Berita Terkini, Eksklusif di Channel WhatsApp Inilahkoran.id
INILAHKORAN.ID - Hujan yang kian sering mengacaukan kota-kota di tanah air membawa satu pesan yang tak boleh diabaikan. alam sedang menagih balas. Di jawa barat, pengingat itu terdengar semakin keras.
Direktur Eksekutif Walhi jawa barat, Wahyudin Iwang, menyebut rangkaian petaka yang melanda berbagai daerah dalam beberapa minggu terakhir bukan sekadar persoalan cuaca ekstrem.
“Banjir bandang, longsor, tanah amblas bukan semata karena intensitas hujan yang tinggi,” ujarnya, Selasa 2 dESEMBER 2025.
Menurut dia, bencana yang terjadi belakangan ini adalah bencana ekologis akibat dari kerusakan lingkungan yang dilakukan manusia secara sistematis.
“Ada faktor kuat yang memicu rentan serta tingginya fenomena bencana, salah satunya deforestasi di kawasan hutan," ungkapnya.
jawa barat, provinsi berpenduduk terbanyak di negeri ini, menanggung risiko lebih besar. Daftar ancamannya panjang: tsunami, letusan gunung api, banjir bandang, hingga puting beliung. Namun ancaman terbesar justru datang dari kerakusan manusia yang mengecilkan kemampuan alam menjaga dirinya sendiri.
“Kita tidak bisa mengelak jika alam sudah mengingatkan atas keserakahan manusia,” kata Iwang.
Kerusakan itu terlihat dari laju perubahan ruang yang sulit dibendung. Dalam dua tahun terakhir, Walhi mencatat penyusutan tutupan hutan di jawa barat mencapai 43 persen.
Kawasan lindung, hutan produksi tetap dan terbatas, perlahan berubah menjadi lokasi tambang, properti, wisata hingga proyek energi seperti geothermal.
Pada saat yang sama, ia menuding pemerintah justru ikut menyuburkan perubahan itu.
“Upaya pencegahan, pemulihan serta perbaikan lingkungan masih dapat dikatakan nyaris tidak dilakukan oleh pemerintah," terang dia.

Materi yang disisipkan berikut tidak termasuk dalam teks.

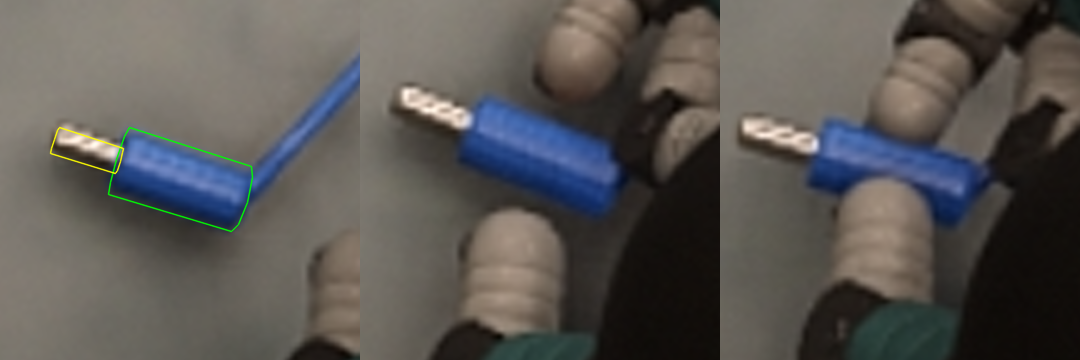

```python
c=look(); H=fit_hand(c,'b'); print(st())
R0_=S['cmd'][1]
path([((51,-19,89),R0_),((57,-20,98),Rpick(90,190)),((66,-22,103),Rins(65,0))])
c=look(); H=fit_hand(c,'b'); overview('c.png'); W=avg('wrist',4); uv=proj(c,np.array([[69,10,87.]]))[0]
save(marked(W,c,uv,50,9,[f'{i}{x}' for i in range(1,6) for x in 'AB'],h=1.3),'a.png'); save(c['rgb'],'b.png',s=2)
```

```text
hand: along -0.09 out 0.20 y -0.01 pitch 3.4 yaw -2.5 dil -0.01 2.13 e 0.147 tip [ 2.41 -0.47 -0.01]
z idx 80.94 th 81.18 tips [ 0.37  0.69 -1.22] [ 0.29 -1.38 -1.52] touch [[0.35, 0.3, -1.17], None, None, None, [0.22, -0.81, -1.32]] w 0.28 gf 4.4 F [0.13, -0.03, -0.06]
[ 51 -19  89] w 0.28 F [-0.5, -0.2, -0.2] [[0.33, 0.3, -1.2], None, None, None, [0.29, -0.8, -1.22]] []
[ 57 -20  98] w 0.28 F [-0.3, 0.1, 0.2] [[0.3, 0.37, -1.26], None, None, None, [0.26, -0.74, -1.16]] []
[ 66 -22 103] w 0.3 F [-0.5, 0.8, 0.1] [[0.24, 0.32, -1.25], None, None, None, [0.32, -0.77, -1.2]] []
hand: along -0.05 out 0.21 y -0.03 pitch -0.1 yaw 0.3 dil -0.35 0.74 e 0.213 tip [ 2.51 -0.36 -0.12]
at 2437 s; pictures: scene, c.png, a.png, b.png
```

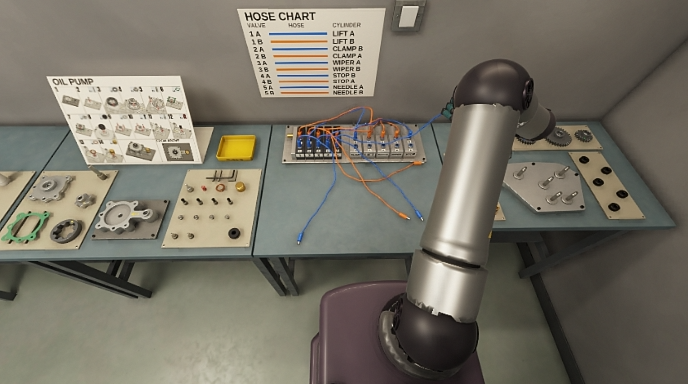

Di sektor pertambangan, sikap abai pemerintah terlihat terang. Tahun 2023, ada 54 izin usaha tambang habis masa berlakunya. Namun aktivitas tambang tetap berjalan.
Tahun berikutnya, Walhi menemukan 176 titik tambang ilegal di jawa barat. Sumedang dan Tasikmalaya menduduki dua posisi teratas, masing-masing dengan 48 lokasi tambang. Menyusul Bandung, Bogor, Cianjur, Purwakarta, hingga Cirebon.
“Pemerintah tidak pernah menertibkan perusahaan-perusahaan yang ijinnya telah habis namun masih beroperasi,” tutur Iwang.
Alih fungsi lahan menjadi ancaman lainnya. Di kawasan imbuhan—wilayah yang mestinya menyerap air—pembangunan perumahan, industri, dan pariwisata terus menggerus hamparan persawahan.
Walhi mencatat penyusutan bisa mencapai 20 hektare per tahun. Air yang dulunya tertahan di tanah kini mengalir deras di permukaan, memperbesar peluang banjir.
Iwang juga menyoroti lemahnya penegakan hukum. Ia menyindir pola yang sama terjadi tiap kali bencana datang: pejabat ramai-ramai muncul setelah wilayah luluh lantak dan korban berjatuhan.
Ia menyebut negara lalai memenuhi kewajibannya melindungi lingkungan. Hingga kini, lahan kritis mencapai 900 ribu hektare belum direstorasi dengan serius. Bahkan, menurutnya, izin-izin pembangunan terus meluas hingga kawasan yang menyandang fungsi vital dalam menjaga keseimbangan ekologis.
Karena itu, Walhi menuntut langkah tegas dan strategis untuk meminimalkan risiko bencana.
“Pemerintah penting dan harus menjalankan rencana mitigasi dengan serius,” ucap Iwang.
Ia menekankan perlunya pengetatan aktivitas yang mempengaruhi kawasan hutan, pemetaan kerentanan bencana di setiap daerah, serta penegakan hukum tanpa terkecuali, baik kepada pelaku langsung maupun pemberi izin.